Yeah, I know. It should be spelt as SQUAD. But some of my former instructors who were literally askar Darjah 6 wrote things like SQUAT HUT. But that’s far better than some local university students who joined the ROTU and wrote SKOT NOMBOR SATU and so on.
Anyway, I’m not going to write about my past life in the military. I am going to write about the first word up there:
How long can you squat?
The longest I have was when I was sitting for the SPM exam. I think it was the Ugama Islam paper. The previous night I had a carton of spoilt orange milk mix. And the session lasted almost 25 minutes. I know I couldn’t stand straight after that. It was excruciating.
A typical squat toilet would look like this:
When you have a large tummy like me, squat toilets such as this, would be the second choice. The seated toilet would be heaven. But at least, the squat toilet above would allow me to have a better feet-position – wider stance. Better stability, and I can allow my stomach to rest, and expand and contract freely during the “shit birth” process. It’s like having your feet on stir-ups in the labour room, only vertical instead of horizontal.
However, one of the booths on my office floor has this squat toilet, much like the ones in Thailand.
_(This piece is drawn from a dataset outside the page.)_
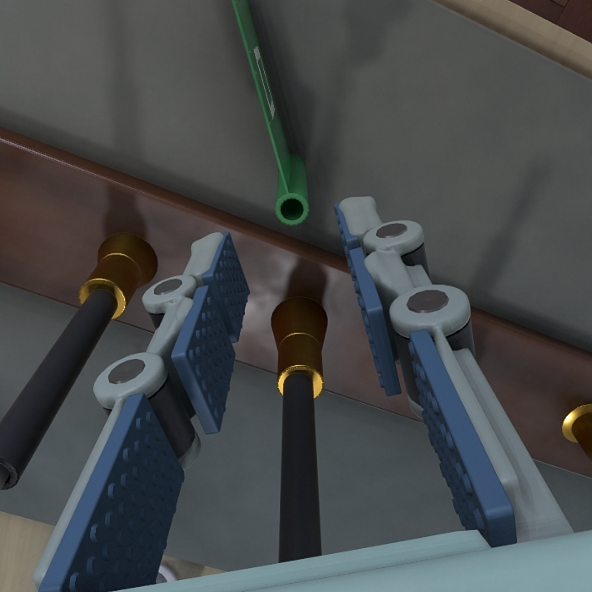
The same as the above, but instead of being sunken into the floor to give more feet-area, this one is raised. Here is an example:
Now, a person like me would have trouble to maintain both feet on the feet-place. My tummy is just going to push both my knees apart. So, if I have to use this booth, I’d have to shore the walls so I don’t fall off. Not exactly comfortable, but if a man has to do it, a man will have to do it. Instead of spending hours dumping crap, I’d want my crap to all come out in one go so I could get up and leave asap! So, I would avoid this booth totally if I could because I know by the time I had to leave, I wouldn’t have been able to dump all I wanted.
Yesterday, my boss from my old office, who also happens to be the Managing Director of this present office I’m in, dropped by with another colleague of mine for a meeting. By the time we were done, I had to rush to the toilet. At the same time, a guy, bigger than I, entered the toilet behind me. I got the seated toilet (there were other seated ones but they did not have any water pipes in them), so had to enter the one with the raised squat-toilet. And from my previous postings, you should have an idea of the duration I normally spend in the toilet. I can read a magazine from front to back, or three Nat Geo magazine articles equivalent. I could hear this guy groaning – it was either he was shitting bricks, or he was giving birth. But I would settle for the conclusion that it was difficult for him to push his crap out with his knees squeezing his tummy at the same time. Had I been a minute late, I would be suffering that torture.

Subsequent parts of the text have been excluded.